Ohne sein Atomwaffenarsenal hätte Präsident Putin wohl nie den Einmarsch in die Ukraine gewagt, denn dann wäre nicht sicher gewesen, dass sich die Nato-Staaten nicht einmischen würden. In dieser Hinsicht zieht Kishida eine Parallele zwischen dem aggressiven Vorgehen Russlands gegen die Ukraine unter dem Schutz ihres Atomwaffenarsenals und den Drohungen Chinas gegen Taiwan.

Japan möchte über die bloße Verurteilung der nuklearen Drohungen Russlands hinausgehen. Durch den Besuch von Denkmälern zur Erinnerung an die Atomexplosion, die Hiroshima zerstörte, möchte Premierminister Kishida westliche Staats- und Regierungschefs von der Notwendigkeit überzeugen, eine Welt ohne Atomwaffen anzustreben. Doch der Krieg gegen die Ukraine und die Bedrohung durch Nordkorea haben dieses Ideal nur noch weiter aus den Augen verloren.
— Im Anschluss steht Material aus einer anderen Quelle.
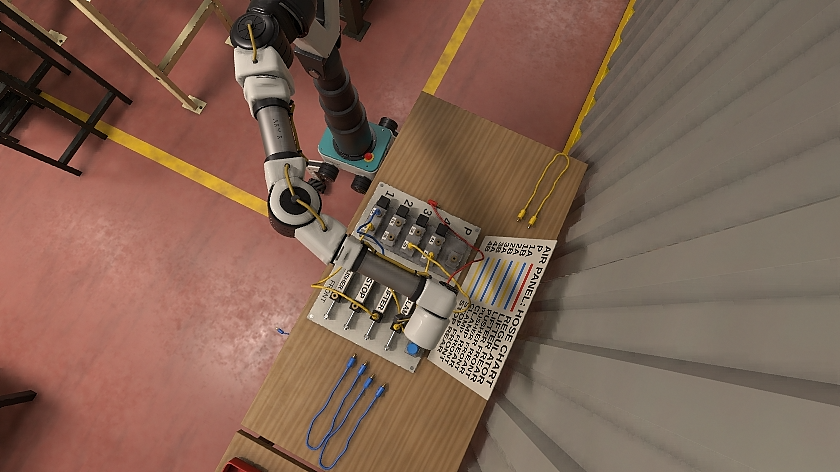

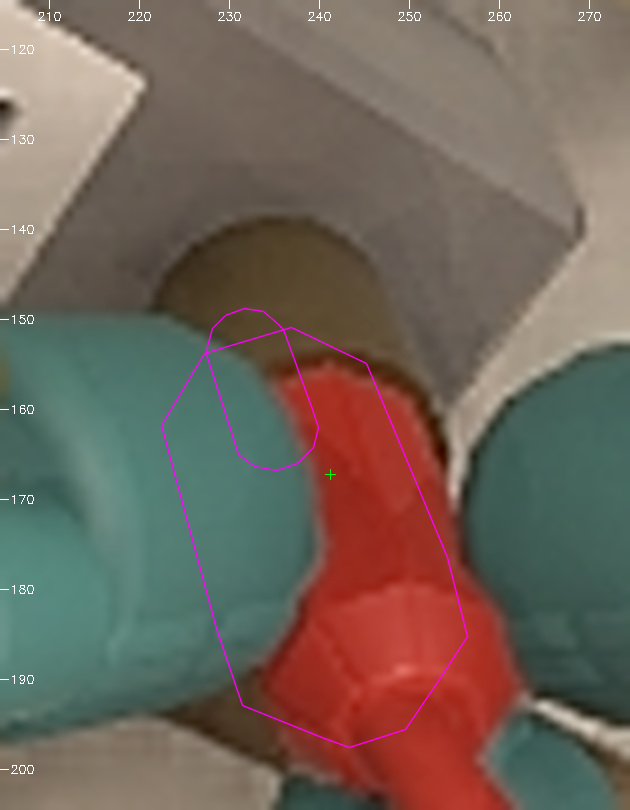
Japan hat auch noch keinen UN-Vertrag aus dem Jahr 2021 zum vollständigen Verbot von Atomwaffen unterzeichnet.

Mit dem Einmarsch in die Ukraine hat Moskau alle Hoffnungen auf eine nukleare Abrüstung zunichte gemacht. Im Budapester Memorandum von 1994 versprach Russland, die Unabhängigkeit und Souveränität der Ukraine innerhalb ihrer bestehenden Grenzen zu respektieren, als Gegenleistung für die Übergabe der verbleibenden sowjetischen Atomraketen an Russland. Nachdem Russland nun in das Land einmarschiert ist, wird kein Land auch nur daran denken, dem Beispiel der Ukraine zu folgen.
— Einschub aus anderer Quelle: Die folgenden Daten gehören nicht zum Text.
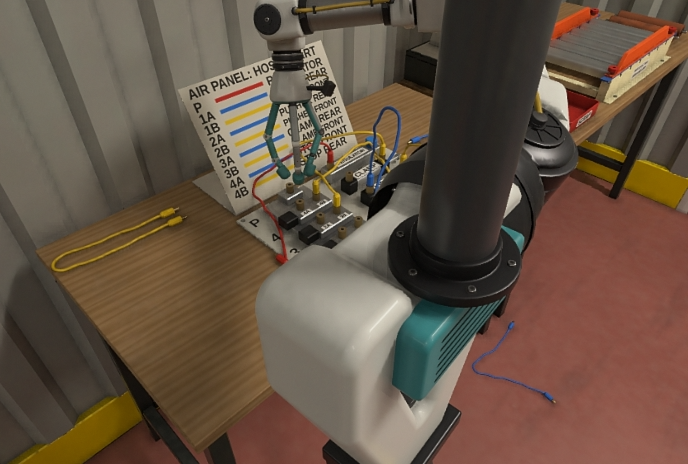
Neues nukleares Wettrüsten

Das Klima hat sich in den letzten Jahren auch aufgrund des nahezu vollständigen Zusammenbruchs des Rüstungskontrollsystems zwischen den USA und Russland verschlechtert. Präsident Trump kündigte 2019 den INF-Vertrag gegen Kurz- und Mittelstreckenraketen, weil Russland ihn nicht einhalten würde. Im Februar gab Putin bekannt, dass Russland das Abkommen zur Begrenzung der Anzahl strategischer Atomsprengköpfe aussetzen werde. Sollte dieses Abkommen endgültig scheitern, besteht die Gefahr eines neuen nuklearen Wettrüstens.
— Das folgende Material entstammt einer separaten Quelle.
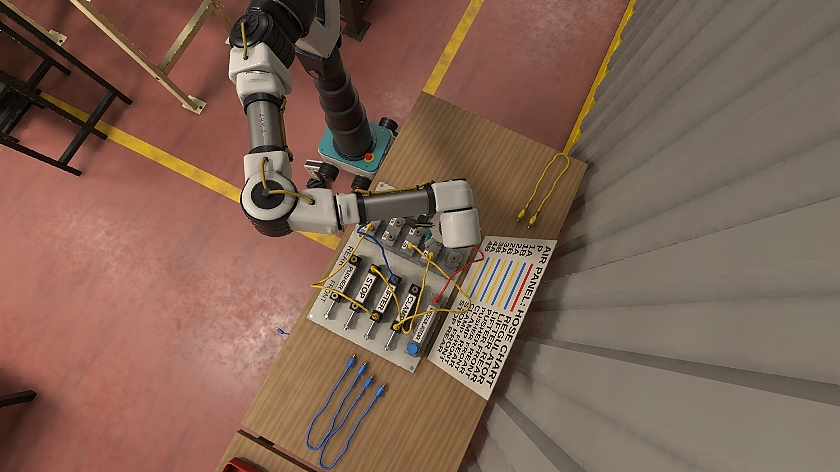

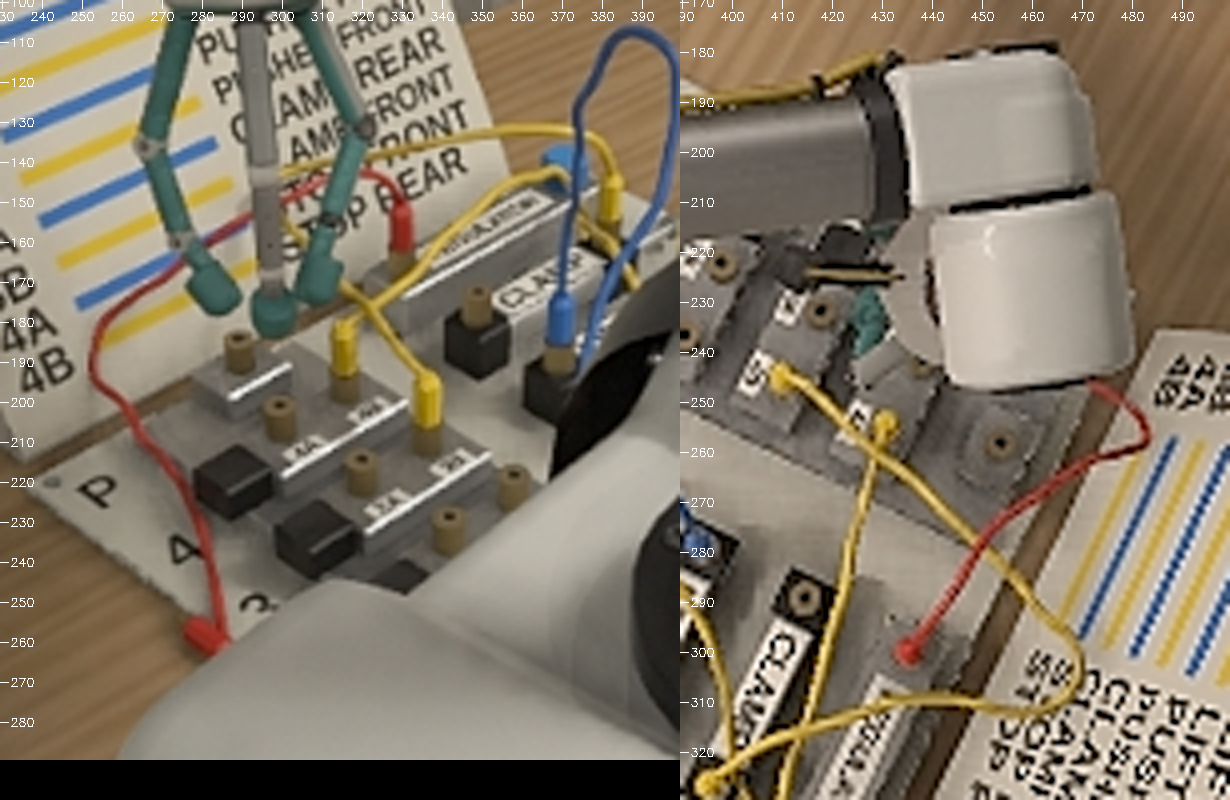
Besonders jetzt, da die Ukraine gezeigt hat, dass die Leistung der konventionellen Streitkräfte Russlands viel schlechter ist, als der Kreml erwartet hatte, möchte Putin möglicherweise mehr Wert auf den Ausbau und die Modernisierung seines Nukleararsenals legen, um Russlands schwindenden Supermachtstatus wiederherzustellen.